体育会系カガリのキャラ付けの犠牲者にされました。ヘタレです。カガリがアグレッシブになったのでそれのストッパーということで肉体的に被害を受けることになりました。ただし優秀です。オーブ亡命政権に優秀な人いれないとおバカなカガリだけじゃどうにもならないんで。

 

 

 眠らない官僚ウナト

政権トップがあれなので苦労人です。激務で胃が荒み、頭皮にもダメージが蓄積しています。種死で分かるとおり、優秀な人材ですからカガリについていかせました。休み?なにそれ美味しいの?って状態ですね。

 

 

 スーパーコーディネーター

武との交流で戦いというものに関する意識が変わり、守るために戦う決意をする。
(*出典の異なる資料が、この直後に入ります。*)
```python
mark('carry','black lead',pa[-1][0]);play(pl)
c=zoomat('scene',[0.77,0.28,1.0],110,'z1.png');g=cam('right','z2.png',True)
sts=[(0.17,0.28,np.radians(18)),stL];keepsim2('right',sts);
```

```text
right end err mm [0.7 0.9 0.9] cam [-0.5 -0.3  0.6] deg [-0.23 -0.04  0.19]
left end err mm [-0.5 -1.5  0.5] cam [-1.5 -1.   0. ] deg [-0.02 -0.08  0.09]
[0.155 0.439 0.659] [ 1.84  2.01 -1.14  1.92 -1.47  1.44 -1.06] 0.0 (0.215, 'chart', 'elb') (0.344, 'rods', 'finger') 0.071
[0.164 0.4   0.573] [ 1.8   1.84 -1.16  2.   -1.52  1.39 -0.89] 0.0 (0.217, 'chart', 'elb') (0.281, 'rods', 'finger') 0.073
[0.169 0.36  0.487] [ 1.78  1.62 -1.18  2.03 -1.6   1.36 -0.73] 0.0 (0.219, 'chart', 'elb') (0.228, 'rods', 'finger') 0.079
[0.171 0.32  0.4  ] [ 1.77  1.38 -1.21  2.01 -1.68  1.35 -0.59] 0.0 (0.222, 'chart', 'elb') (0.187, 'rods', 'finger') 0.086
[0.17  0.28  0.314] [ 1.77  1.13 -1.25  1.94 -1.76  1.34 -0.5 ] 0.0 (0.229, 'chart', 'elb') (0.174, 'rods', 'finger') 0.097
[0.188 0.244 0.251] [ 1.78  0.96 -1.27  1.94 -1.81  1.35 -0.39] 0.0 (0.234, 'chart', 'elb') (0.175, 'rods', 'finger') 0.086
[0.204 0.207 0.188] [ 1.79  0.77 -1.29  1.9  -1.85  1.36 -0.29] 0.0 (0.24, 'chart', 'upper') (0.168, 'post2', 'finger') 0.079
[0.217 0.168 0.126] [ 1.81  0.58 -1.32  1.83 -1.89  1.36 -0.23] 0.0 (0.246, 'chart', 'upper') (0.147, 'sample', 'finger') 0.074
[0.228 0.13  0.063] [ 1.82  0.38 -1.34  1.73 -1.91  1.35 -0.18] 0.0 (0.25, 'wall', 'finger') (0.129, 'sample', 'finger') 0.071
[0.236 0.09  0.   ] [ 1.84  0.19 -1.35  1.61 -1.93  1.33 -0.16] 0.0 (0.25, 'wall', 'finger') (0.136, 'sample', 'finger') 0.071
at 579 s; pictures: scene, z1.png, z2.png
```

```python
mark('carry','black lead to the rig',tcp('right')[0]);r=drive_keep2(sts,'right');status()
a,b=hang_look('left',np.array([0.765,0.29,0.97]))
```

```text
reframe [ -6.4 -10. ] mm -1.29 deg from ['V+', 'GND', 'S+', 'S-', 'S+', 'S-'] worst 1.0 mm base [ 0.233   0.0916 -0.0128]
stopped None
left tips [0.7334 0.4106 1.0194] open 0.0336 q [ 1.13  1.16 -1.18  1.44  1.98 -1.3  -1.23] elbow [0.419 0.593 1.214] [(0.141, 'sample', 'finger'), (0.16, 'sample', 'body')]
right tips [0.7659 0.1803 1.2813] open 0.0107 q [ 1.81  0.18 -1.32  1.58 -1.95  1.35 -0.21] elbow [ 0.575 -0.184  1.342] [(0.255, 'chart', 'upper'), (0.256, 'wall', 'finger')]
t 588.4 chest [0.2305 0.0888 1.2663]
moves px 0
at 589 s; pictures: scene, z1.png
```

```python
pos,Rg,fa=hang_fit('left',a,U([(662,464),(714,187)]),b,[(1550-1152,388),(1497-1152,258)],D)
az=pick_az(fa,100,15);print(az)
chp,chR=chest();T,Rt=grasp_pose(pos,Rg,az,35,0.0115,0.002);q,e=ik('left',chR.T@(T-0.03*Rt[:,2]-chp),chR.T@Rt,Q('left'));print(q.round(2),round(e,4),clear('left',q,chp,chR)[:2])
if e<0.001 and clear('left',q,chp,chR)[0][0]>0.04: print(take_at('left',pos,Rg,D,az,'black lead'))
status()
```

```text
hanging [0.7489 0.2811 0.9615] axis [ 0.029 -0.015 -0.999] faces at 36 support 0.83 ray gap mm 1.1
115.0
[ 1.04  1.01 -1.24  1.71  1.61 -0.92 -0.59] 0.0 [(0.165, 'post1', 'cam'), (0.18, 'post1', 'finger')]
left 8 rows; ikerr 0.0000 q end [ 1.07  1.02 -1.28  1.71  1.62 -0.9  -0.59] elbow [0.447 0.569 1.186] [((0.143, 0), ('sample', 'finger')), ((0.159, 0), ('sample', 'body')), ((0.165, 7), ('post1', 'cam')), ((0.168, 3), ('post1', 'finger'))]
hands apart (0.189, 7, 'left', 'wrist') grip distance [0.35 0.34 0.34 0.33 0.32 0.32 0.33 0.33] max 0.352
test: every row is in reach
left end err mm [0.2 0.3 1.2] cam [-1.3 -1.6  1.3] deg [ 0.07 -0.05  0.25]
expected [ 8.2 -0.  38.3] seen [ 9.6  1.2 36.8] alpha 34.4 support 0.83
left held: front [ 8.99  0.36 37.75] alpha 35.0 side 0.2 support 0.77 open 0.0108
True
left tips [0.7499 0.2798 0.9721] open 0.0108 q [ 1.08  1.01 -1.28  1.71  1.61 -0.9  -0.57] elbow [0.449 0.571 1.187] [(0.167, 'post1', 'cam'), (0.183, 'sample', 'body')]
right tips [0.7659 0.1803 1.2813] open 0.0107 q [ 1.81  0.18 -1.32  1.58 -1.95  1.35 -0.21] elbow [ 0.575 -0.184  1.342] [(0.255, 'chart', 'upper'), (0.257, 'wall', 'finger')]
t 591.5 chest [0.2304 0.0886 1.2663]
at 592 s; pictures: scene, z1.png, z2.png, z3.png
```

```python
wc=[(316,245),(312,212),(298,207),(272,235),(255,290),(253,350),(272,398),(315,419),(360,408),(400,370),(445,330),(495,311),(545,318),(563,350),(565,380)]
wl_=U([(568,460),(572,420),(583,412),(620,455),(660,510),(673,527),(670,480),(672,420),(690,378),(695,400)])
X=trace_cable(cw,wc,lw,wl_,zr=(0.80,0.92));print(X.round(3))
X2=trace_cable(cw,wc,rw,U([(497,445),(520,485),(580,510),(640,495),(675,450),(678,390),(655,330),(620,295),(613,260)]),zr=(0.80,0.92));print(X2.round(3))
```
当然不殺なんてしない。守るために躊躇無く殺します。まともな主人公らしくなったというべきか。

 

 

 

 

 

 

 

 

 最後に、ここまで読み続けてくださった読者の皆様へ。

およそ50万字、ちょっとした読み物ほどの長丁場をお付き合い下さいました読者の皆様に厚く御礼申し上げます。

第二部は現在構想中の段階ですが、目算でも第一部の2倍近い文章量は最低限必要になりそうです。外伝共々読み続けていただければ幸いです。

 

この作品を書くきっかけとなったN氏へ。

N氏には何度か貴重な意見をもらいました。きっかけとなったという点も含めて感謝です。

 

 皆様、これまで本当にありがとうございました。